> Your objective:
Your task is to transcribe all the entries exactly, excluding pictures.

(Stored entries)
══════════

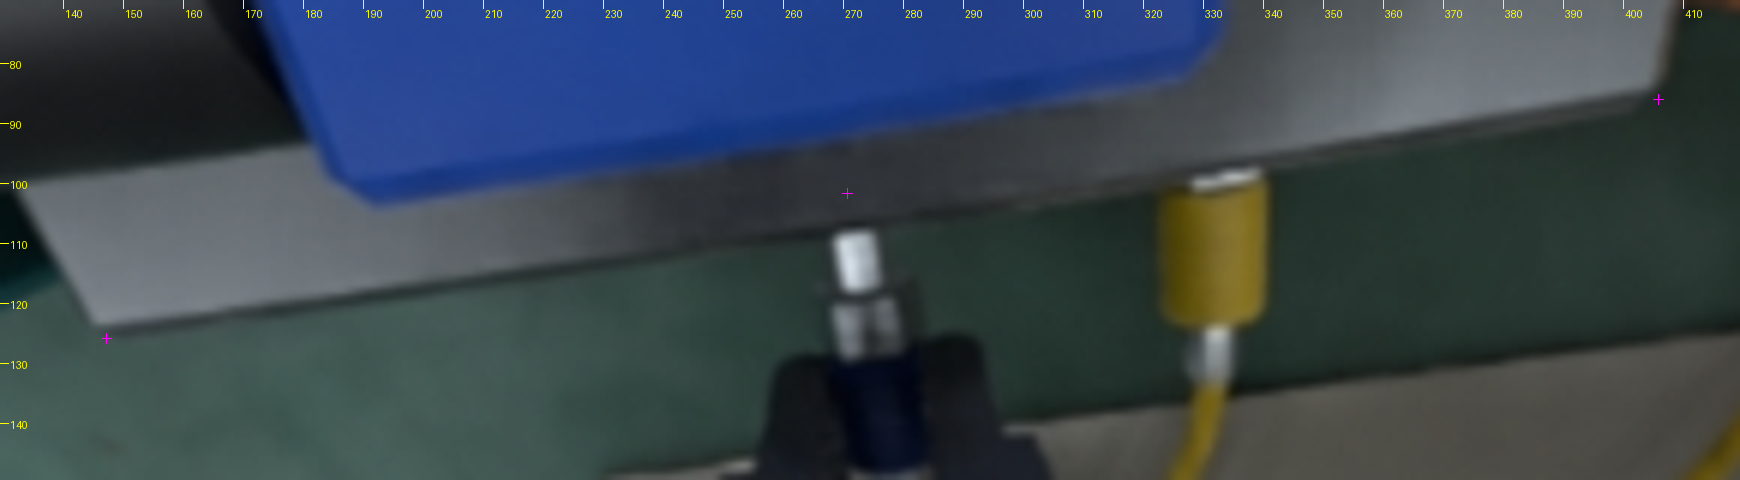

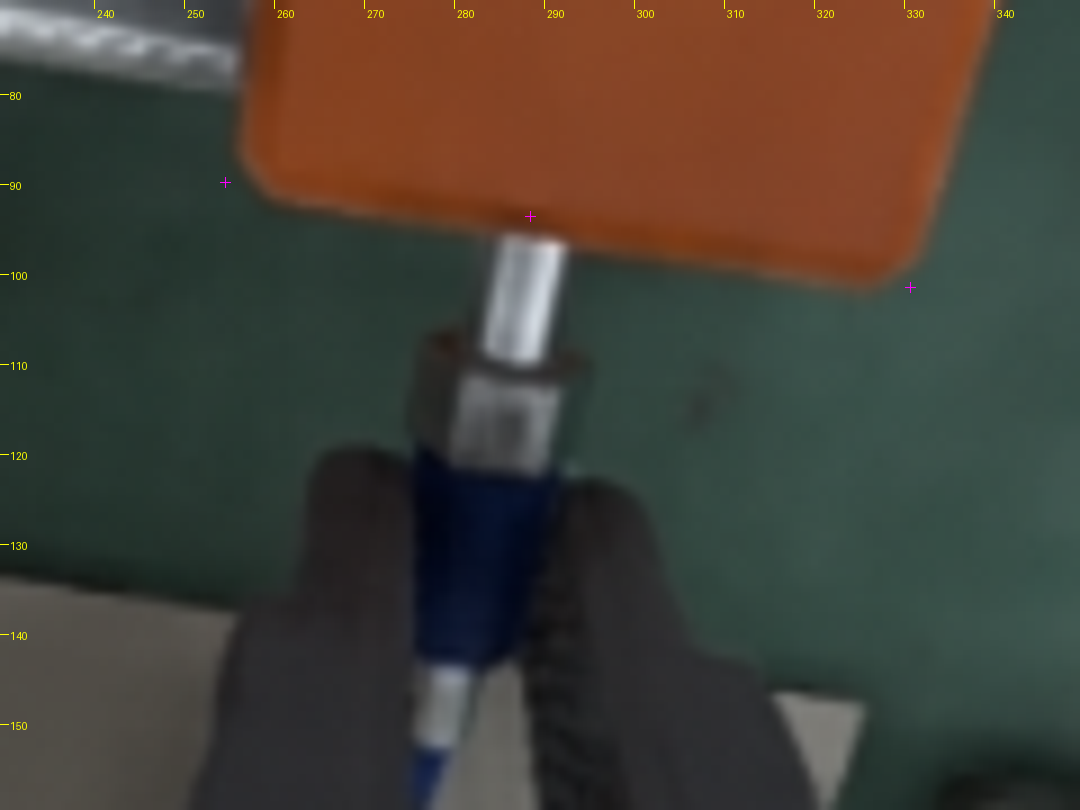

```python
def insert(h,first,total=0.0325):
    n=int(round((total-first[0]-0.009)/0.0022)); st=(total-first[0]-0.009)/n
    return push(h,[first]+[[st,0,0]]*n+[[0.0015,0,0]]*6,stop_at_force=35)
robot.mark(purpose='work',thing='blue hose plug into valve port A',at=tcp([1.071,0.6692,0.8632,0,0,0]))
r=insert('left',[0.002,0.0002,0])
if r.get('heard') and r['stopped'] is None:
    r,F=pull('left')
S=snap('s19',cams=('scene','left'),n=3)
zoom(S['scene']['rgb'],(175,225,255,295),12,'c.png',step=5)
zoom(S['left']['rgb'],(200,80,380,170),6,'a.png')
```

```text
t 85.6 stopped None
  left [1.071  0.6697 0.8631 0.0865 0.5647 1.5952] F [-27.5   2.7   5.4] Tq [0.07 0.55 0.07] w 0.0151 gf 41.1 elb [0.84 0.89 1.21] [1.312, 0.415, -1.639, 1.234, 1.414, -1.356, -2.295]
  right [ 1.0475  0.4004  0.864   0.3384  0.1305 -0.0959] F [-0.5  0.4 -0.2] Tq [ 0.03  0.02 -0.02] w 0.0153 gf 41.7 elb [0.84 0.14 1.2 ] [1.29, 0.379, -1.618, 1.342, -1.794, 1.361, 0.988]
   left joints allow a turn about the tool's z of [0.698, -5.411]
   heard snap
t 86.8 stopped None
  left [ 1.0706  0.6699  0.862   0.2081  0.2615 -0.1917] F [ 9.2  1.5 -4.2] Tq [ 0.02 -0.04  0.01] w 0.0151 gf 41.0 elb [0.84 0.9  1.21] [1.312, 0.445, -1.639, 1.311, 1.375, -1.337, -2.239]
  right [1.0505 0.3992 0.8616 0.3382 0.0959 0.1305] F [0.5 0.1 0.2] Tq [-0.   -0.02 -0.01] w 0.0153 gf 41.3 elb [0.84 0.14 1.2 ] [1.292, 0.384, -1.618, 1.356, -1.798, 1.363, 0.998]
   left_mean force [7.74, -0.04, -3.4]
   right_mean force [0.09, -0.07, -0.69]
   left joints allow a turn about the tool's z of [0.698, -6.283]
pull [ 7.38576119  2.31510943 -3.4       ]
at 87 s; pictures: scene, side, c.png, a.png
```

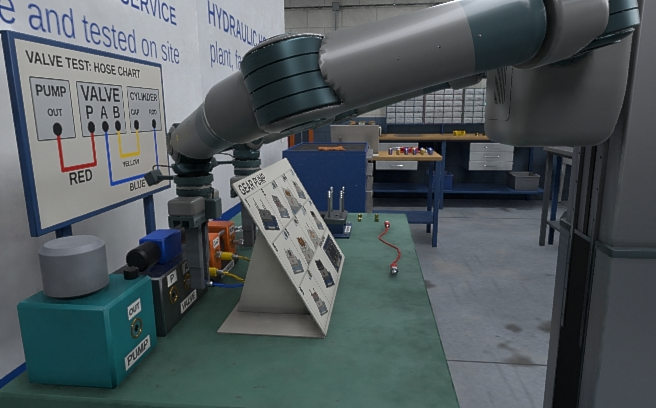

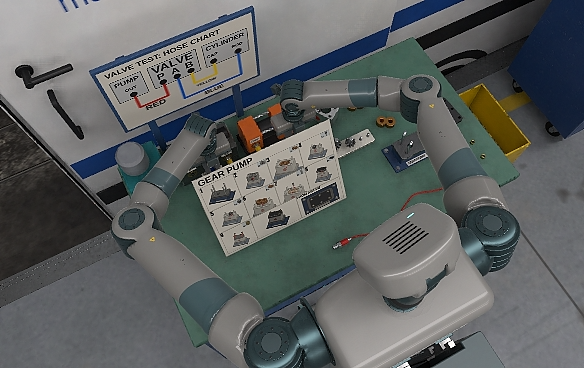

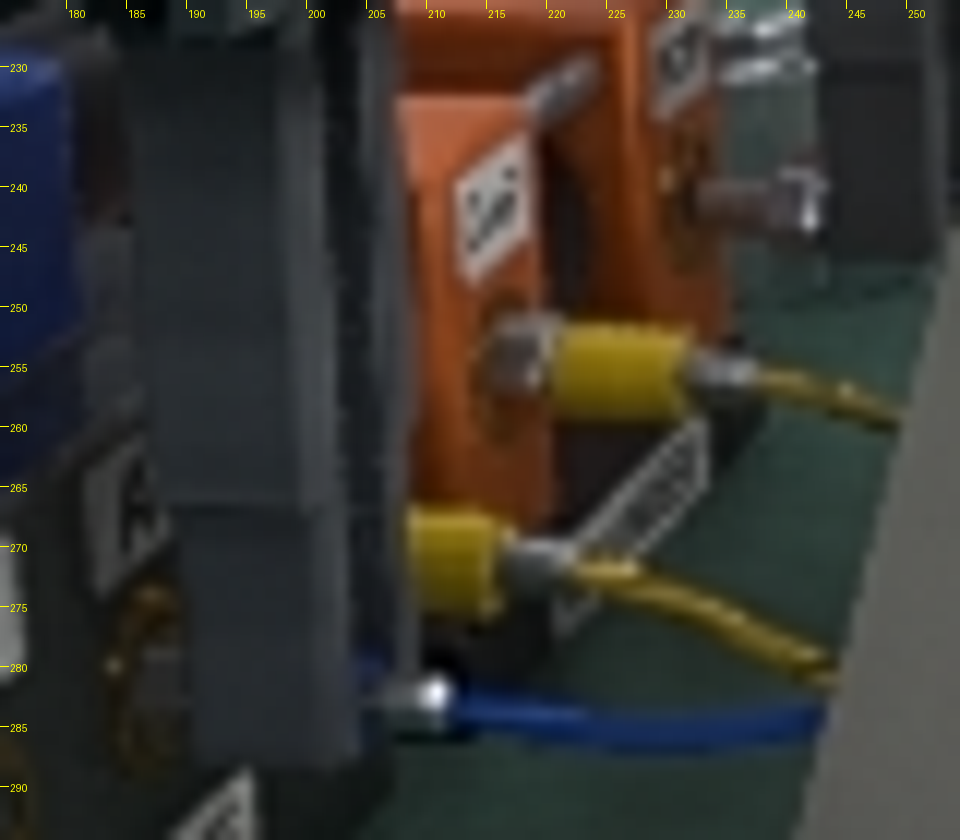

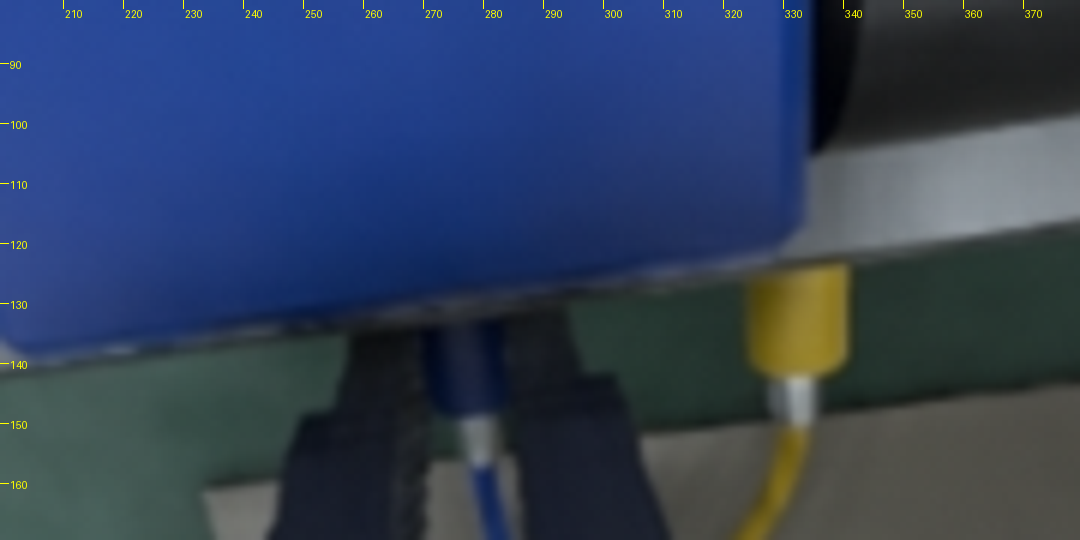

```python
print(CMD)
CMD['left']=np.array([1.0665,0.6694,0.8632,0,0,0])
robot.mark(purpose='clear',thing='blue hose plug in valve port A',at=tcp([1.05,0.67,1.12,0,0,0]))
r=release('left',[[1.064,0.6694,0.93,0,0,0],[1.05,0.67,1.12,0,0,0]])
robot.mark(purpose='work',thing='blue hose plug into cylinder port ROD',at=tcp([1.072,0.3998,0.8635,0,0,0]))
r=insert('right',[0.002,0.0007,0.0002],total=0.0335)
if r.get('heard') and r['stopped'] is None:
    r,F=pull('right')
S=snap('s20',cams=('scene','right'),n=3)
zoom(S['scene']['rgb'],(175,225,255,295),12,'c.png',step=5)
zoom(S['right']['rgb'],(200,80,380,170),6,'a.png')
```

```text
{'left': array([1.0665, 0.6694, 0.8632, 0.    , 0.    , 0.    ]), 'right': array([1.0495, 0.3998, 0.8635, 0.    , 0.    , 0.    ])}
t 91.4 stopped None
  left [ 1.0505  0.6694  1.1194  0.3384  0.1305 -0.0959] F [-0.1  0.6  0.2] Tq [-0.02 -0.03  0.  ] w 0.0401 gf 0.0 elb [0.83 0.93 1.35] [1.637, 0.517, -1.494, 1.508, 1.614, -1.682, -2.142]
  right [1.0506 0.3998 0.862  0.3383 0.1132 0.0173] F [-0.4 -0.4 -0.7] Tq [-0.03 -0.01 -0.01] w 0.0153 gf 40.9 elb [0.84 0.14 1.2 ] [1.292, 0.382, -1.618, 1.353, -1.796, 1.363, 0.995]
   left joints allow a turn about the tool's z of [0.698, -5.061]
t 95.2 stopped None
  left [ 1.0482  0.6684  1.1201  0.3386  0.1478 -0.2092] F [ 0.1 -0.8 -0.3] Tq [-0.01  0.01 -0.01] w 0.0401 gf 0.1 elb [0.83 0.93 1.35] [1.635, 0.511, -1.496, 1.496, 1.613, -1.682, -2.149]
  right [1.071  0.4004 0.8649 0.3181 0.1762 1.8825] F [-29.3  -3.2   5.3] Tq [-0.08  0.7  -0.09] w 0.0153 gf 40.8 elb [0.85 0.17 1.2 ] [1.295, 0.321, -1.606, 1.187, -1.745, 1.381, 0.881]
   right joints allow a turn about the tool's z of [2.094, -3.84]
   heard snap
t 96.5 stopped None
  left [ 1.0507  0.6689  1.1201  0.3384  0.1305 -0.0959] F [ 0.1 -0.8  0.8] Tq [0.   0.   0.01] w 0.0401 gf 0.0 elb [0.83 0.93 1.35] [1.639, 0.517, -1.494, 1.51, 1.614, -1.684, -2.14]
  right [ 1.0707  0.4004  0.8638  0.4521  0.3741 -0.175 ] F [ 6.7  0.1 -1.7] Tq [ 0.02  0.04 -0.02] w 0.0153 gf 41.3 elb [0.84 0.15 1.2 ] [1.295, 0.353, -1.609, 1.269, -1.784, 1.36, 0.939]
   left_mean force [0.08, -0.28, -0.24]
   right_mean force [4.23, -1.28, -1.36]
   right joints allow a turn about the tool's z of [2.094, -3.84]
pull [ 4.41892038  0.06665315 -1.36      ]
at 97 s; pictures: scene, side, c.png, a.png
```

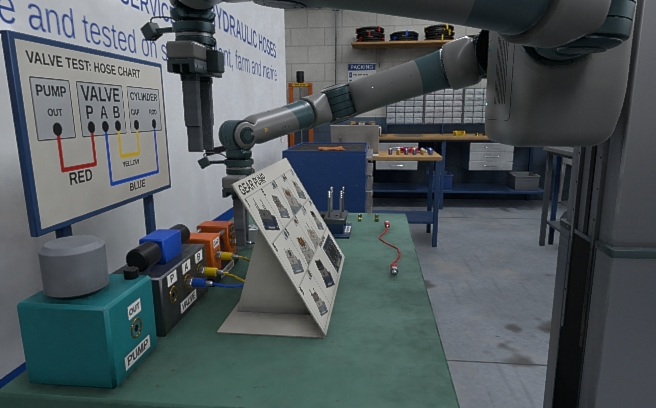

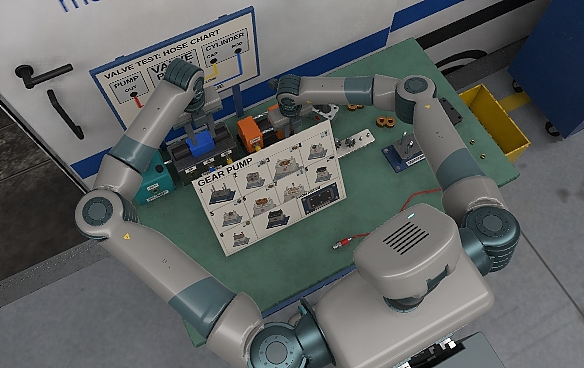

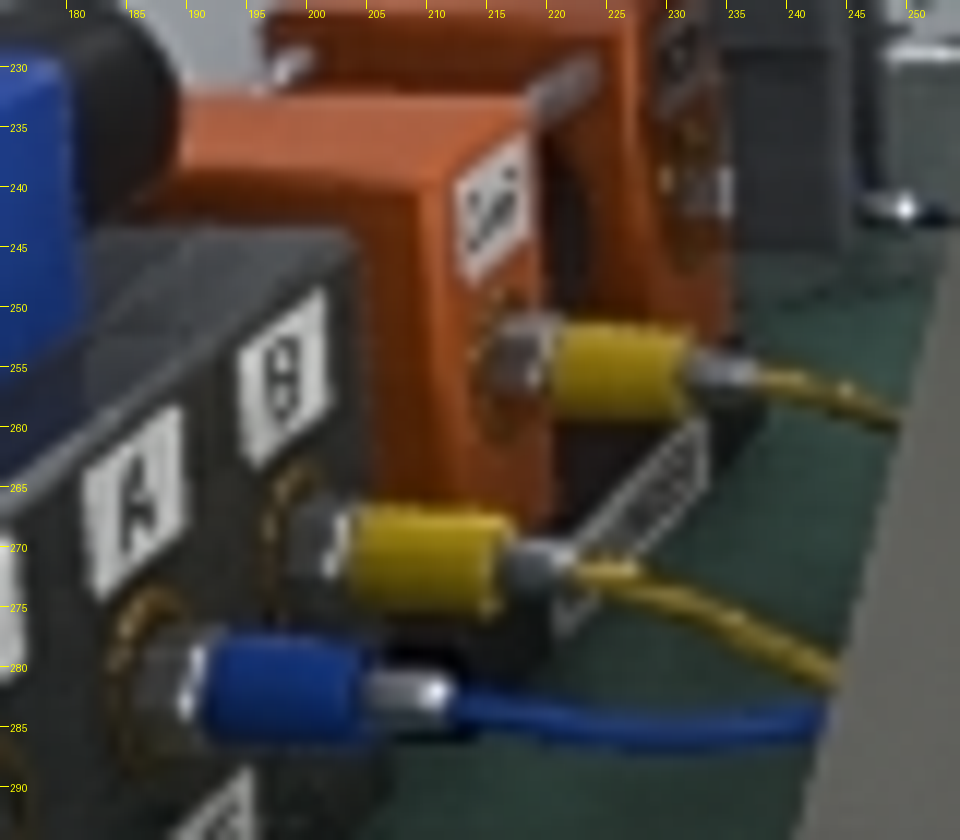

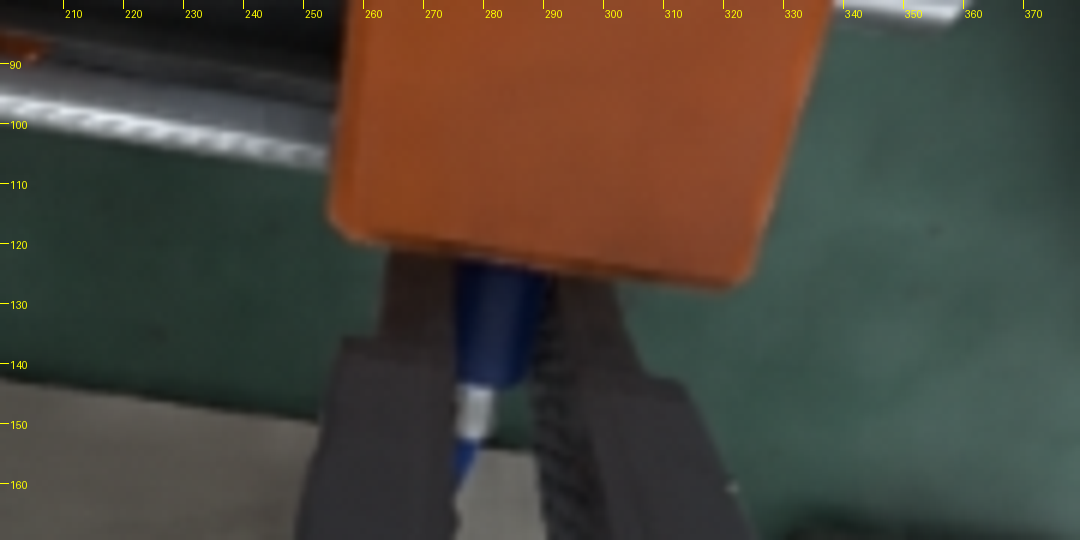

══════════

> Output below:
```python
def insert(h,first,total=0.0325):
    n=int(round((total-first[0]-0.009)/0.0022)); st=(total-first[0]-0.009)/n
    return push(h,[first]+[[st,0,0]]*n+[[0.0015,0,0]]*6,stop_at_force=35)
robot.mark(purpose='work',thing='blue hose plug into valve port A',at=tcp([1.071,0.6692,0.8632,0,0,0]))
r=insert('left',[0.002,0.0002,0])
if r.get('heard') and r['stopped'] is None:
    r,F=pull('left')
S=snap('s19',cams=('scene','left'),n=3)
zoom(S['scene']['rgb'],(175,225,255,295),12,'c.png',step=5)
zoom(S['left']['rgb'],(200,80,380,170),6,'a.png')
```

```text
t 85.6 stopped None
  left [1.071  0.6697 0.8631 0.0865 0.5647 1.5952] F [-27.5   2.7   5.4] Tq [0.07 0.55 0.07] w 0.0151 gf 41.1 elb [0.84 0.89 1.21] [1.312, 0.415, -1.639, 1.234, 1.414, -1.356, -2.295]
  right [ 1.0475  0.4004  0.864   0.3384  0.1305 -0.0959] F [-0.5  0.4 -0.2] Tq [ 0.03  0.02 -0.02] w 0.0153 gf 41.7 elb [0.84 0.14 1.2 ] [1.29, 0.379, -1.618, 1.342, -1.794, 1.361, 0.988]
   left joints allow a turn about the tool's z of [0.698, -5.411]
   heard snap
t 86.8 stopped None
  left [ 1.0706  0.6699  0.862   0.2081  0.2615 -0.1917] F [ 9.2  1.5 -4.2] Tq [ 0.02 -0.04  0.01] w 0.0151 gf 41.0 elb [0.84 0.9  1.21] [1.312, 0.445, -1.639, 1.311, 1.375, -1.337, -2.239]
  right [1.0505 0.3992 0.8616 0.3382 0.0959 0.1305] F [0.5 0.1 0.2] Tq [-0.   -0.02 -0.01] w 0.0153 gf 41.3 elb [0.84 0.14 1.2 ] [1.292, 0.384, -1.618, 1.356, -1.798, 1.363, 0.998]
   left_mean force [7.74, -0.04, -3.4]
   right_mean force [0.09, -0.07, -0.69]
   left joints allow a turn about the tool's z of [0.698, -6.283]
pull [ 7.38576119  2.31510943 -3.4       ]
at 87 s; pictures: scene, side, c.png, a.png
```





```python
print(CMD)
CMD['left']=np.array([1.0665,0.6694,0.8632,0,0,0])
robot.mark(purpose='clear',thing='blue hose plug in valve port A',at=tcp([1.05,0.67,1.12,0,0,0]))
r=release('left',[[1.064,0.6694,0.93,0,0,0],[1.05,0.67,1.12,0,0,0]])
robot.mark(purpose='work',thing='blue hose plug into cylinder port ROD',at=tcp([1.072,0.3998,0.8635,0,0,0]))
r=insert('right',[0.002,0.0007,0.0002],total=0.0335)
if r.get('heard') and r['stopped'] is None:
    r,F=pull('right')
S=snap('s20',cams=('scene','right'),n=3)
zoom(S['scene']['rgb'],(175,225,255,295),12,'c.png',step=5)
zoom(S['right']['rgb'],(200,80,380,170),6,'a.png')
```

```text
{'left': array([1.0665, 0.6694, 0.8632, 0.    , 0.    , 0.    ]), 'right': array([1.0495, 0.3998, 0.8635, 0.    , 0.    , 0.    ])}
t 91.4 stopped None
  left [ 1.0505  0.6694  1.1194  0.3384  0.1305 -0.0959] F [-0.1  0.6  0.2] Tq [-0.02 -0.03  0.  ] w 0.0401 gf 0.0 elb [0.83 0.93 1.35] [1.637, 0.517, -1.494, 1.508, 1.614, -1.682, -2.142]
  right [1.0506 0.3998 0.862  0.3383 0.1132 0.0173] F [-0.4 -0.4 -0.7] Tq [-0.03 -0.01 -0.01] w 0.0153 gf 40.9 elb [0.84 0.14 1.2 ] [1.292, 0.382, -1.618, 1.353, -1.796, 1.363, 0.995]
   left joints allow a turn about the tool's z of [0.698, -5.061]
t 95.2 stopped None
  left [ 1.0482  0.6684  1.1201  0.3386  0.1478 -0.2092] F [ 0.1 -0.8 -0.3] Tq [-0.01  0.01 -0.01] w 0.0401 gf 0.1 elb [0.83 0.93 1.35] [1.635, 0.511, -1.496, 1.496, 1.613, -1.682, -2.149]
  right [1.071  0.4004 0.8649 0.3181 0.1762 1.8825] F [-29.3  -3.2   5.3] Tq [-0.08  0.7  -0.09] w 0.0153 gf 40.8 elb [0.85 0.17 1.2 ] [1.295, 0.321, -1.606, 1.187, -1.745, 1.381, 0.881]
   right joints allow a turn about the tool's z of [2.094, -3.84]
   heard snap
t 96.5 stopped None
  left [ 1.0507  0.6689  1.1201  0.3384  0.1305 -0.0959] F [ 0.1 -0.8  0.8] Tq [0.   0.   0.01] w 0.0401 gf 0.0 elb [0.83 0.93 1.35] [1.639, 0.517, -1.494, 1.51, 1.614, -1.684, -2.14]
  right [ 1.0707  0.4004  0.8638  0.4521  0.3741 -0.175 ] F [ 6.7  0.1 -1.7] Tq [ 0.02  0.04 -0.02] w 0.0153 gf 41.3 elb [0.84 0.15 1.2 ] [1.295, 0.353, -1.609, 1.269, -1.784, 1.36, 0.939]
   left_mean force [0.08, -0.28, -0.24]
   right_mean force [4.23, -1.28, -1.36]
   right joints allow a turn about the tool's z of [2.094, -3.84]
pull [ 4.41892038  0.06665315 -1.36      ]
at 97 s; pictures: scene, side, c.png, a.png
```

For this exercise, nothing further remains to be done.